Or, Babes and Books
There's nothing I love more than bookish content featuring kids. Photos of children reading books or magazines, bookish content made by kids, babies reading or a parent introducing their child to the joy of libraries so this note from a kid to their school librarian melted my heart. There’s something incredibly powerful about young readers “in the wild” and the alchemy of matching them with books will never cease to amaze me.
As a reader, I hope to have a reader for a child but there's only so much one can do in that regard. One of the things YB pointed out is that I've slowly been building up a collection of books for The Child, as we've taken to calling the young one we hope to welcome into our family. I read one last week - The Thing About Luck by Cynthia Kadohata (illustrated by Julia Kuo) - and I can't wait for them to read it. It's a beautiful middle grade coming of age story about a girl whose family is going through a tough time. Finding out the author has also written a book featuring an adoptee (which The Child would be) made me want to pick up even more of her books.
Related: I have read and watched so much about adoption in Kenya, created book lists that I'm even willing to pay Jeff for, and I sincerely hope that this is the month where I go past my trepidation and start the process. Not just because it would be nice to share kid lit with another child in my family (there's no shortage of library company in my extended family) but mostly because sometimes this almost over-consumption of literature is a way to postpone the hard thing (the legal process, for instance) and there's something to be said for starting.
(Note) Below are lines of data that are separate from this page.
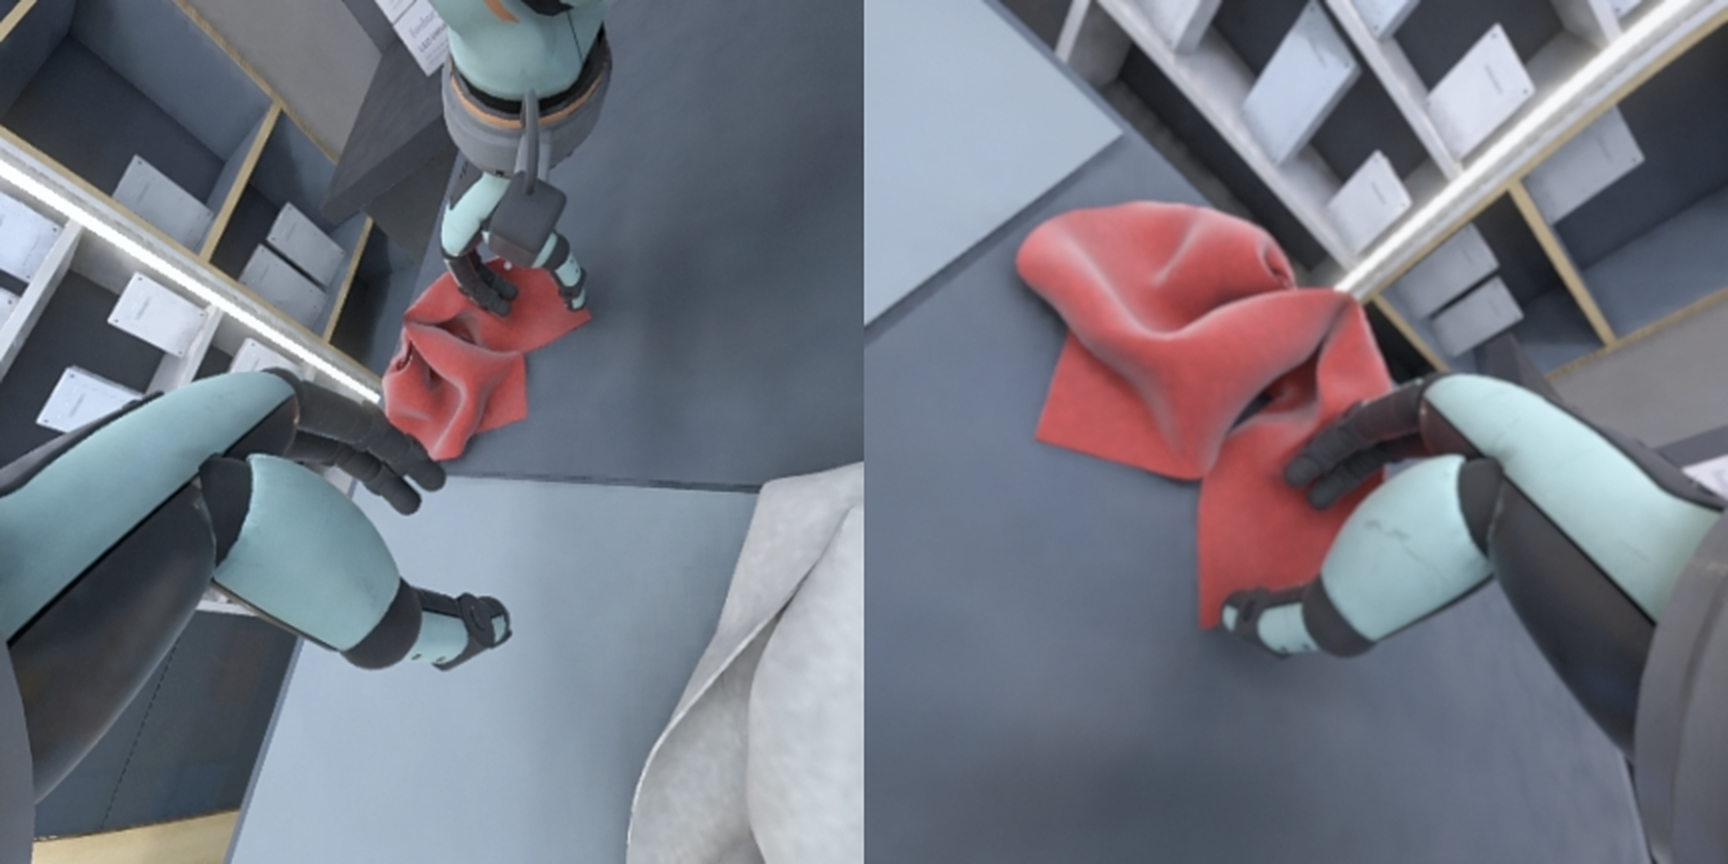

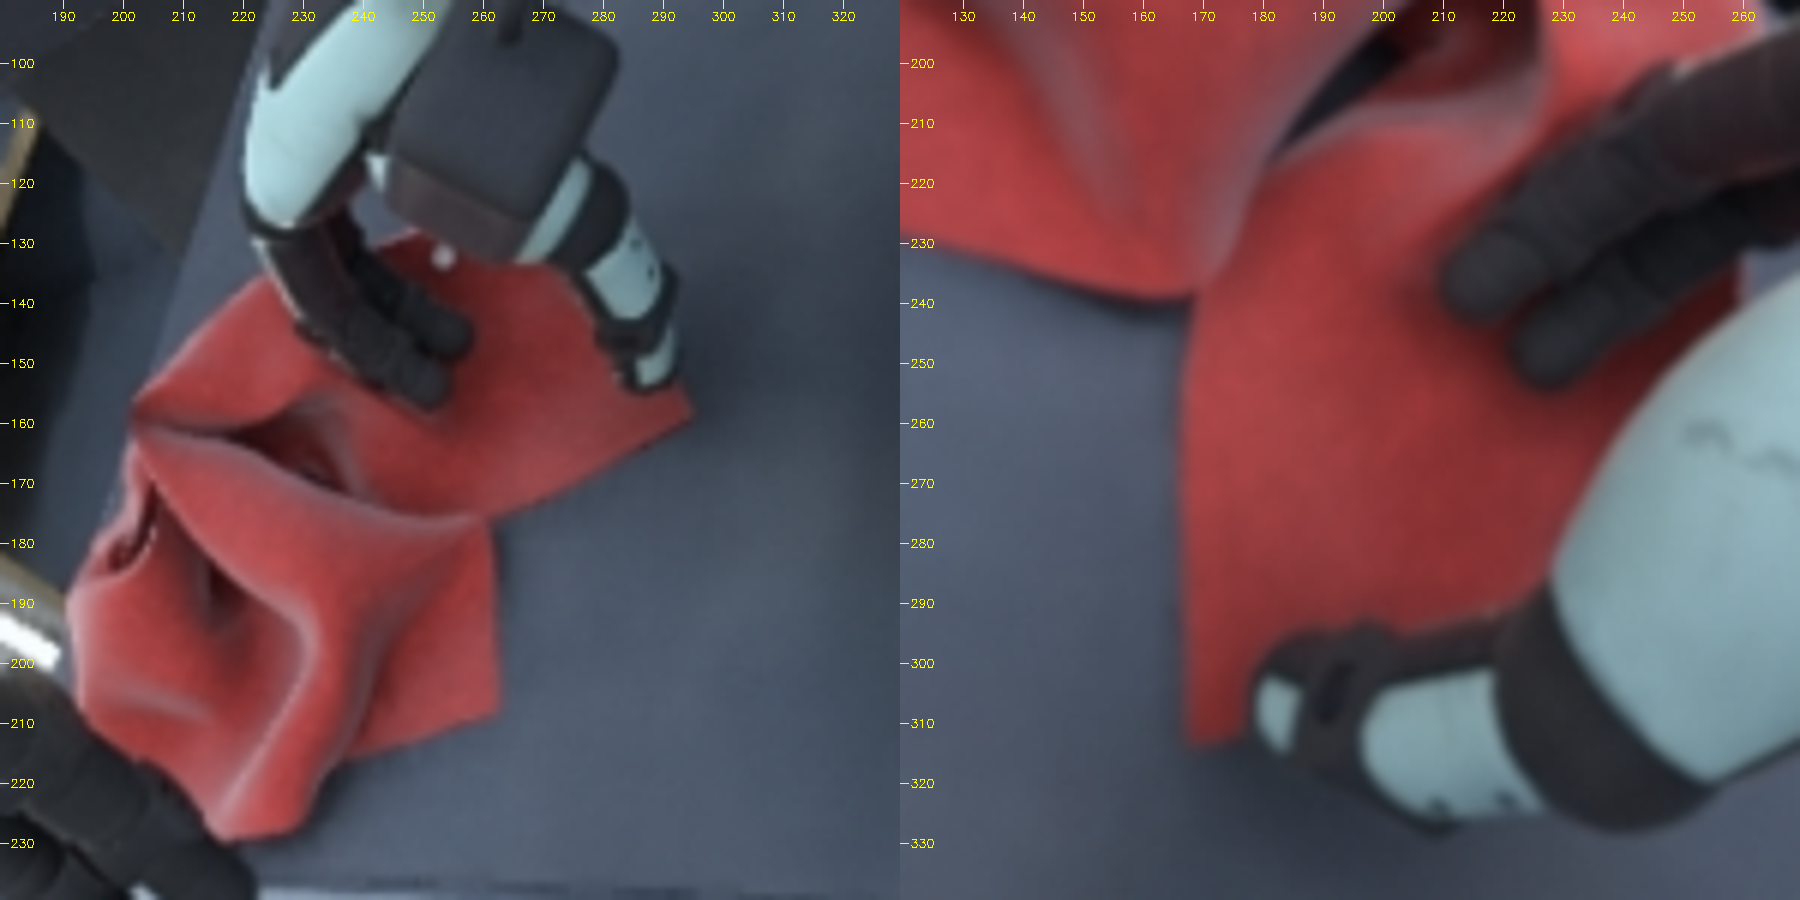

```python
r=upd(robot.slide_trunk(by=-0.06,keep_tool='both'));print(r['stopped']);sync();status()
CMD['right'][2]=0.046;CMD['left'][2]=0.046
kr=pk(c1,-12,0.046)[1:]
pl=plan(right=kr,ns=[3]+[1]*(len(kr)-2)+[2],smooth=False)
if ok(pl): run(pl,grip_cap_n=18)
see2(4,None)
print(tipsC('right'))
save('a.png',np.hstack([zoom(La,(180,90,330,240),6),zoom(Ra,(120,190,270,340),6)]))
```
Two titles from last week make me think it was one for families, on the book front - The Thing About Luck and The Housekeeper and the Professor by Yōko Ogawa (translated by Stephen Snyder and read by Cassandra Campbell), which was a quick delight. The found family and the tenderness of the story was beautiful. I lent it to Mama Mike as soon as I was done and I can't wait to hear her thoughts. The work it did in terms of labour relations, love, and sports was wonderful.
I hope to start writing weekly round-ups (and maybe making videos before Q2 ends) so I'll hold off on talking about the other titles I finished: How to Avoid Falling in Love with a Jerk: The Foolproof Way to Follow Your Heart Without Losing Your Mind by John Van Epp (narrated by Alexander Cendese), Excuse Me While I Ugly Cry by Joya Goffney (narrated by Jordan Cobb), Black Love Matters: Real Talk on Romance, Being Seen, and Happily Ever Afters by Jessica P. Pryde (Ed) (narrated by Jessica P. Pryde, Gina Daniels, Julienne Irons, Angel Pean, André Santana & Tashi Thomas) and Abundance by Jakob Guanzon (narrated by George Newbern).
I managed to lose and find Annie John by Jamaica Kincaid last week so I'll continue reading that this week. I started The Lathe of Heaven by Ursula K. Le Guin (narrated by George Guidall) this morning during my walk and Sheets by Brenna Thummler (which promises to be beautifully heartbreaking) as I had breakfast and these should keep me company for the rest of the week. I made the mistake of borrowing Vagabonds! by Eloghosa Osunde when it was released and all signs point to me not reading it soon so I think I'll return it and read it when I read it.
In non-bookish news: Corpus came out of hiatus with a new episode last week (you can listen to it here). It's very heavy on vibes, which you're probably into if you're here so I hope you enjoy it.
I hope you have a great week and a lovely time reading. Talk to you soon!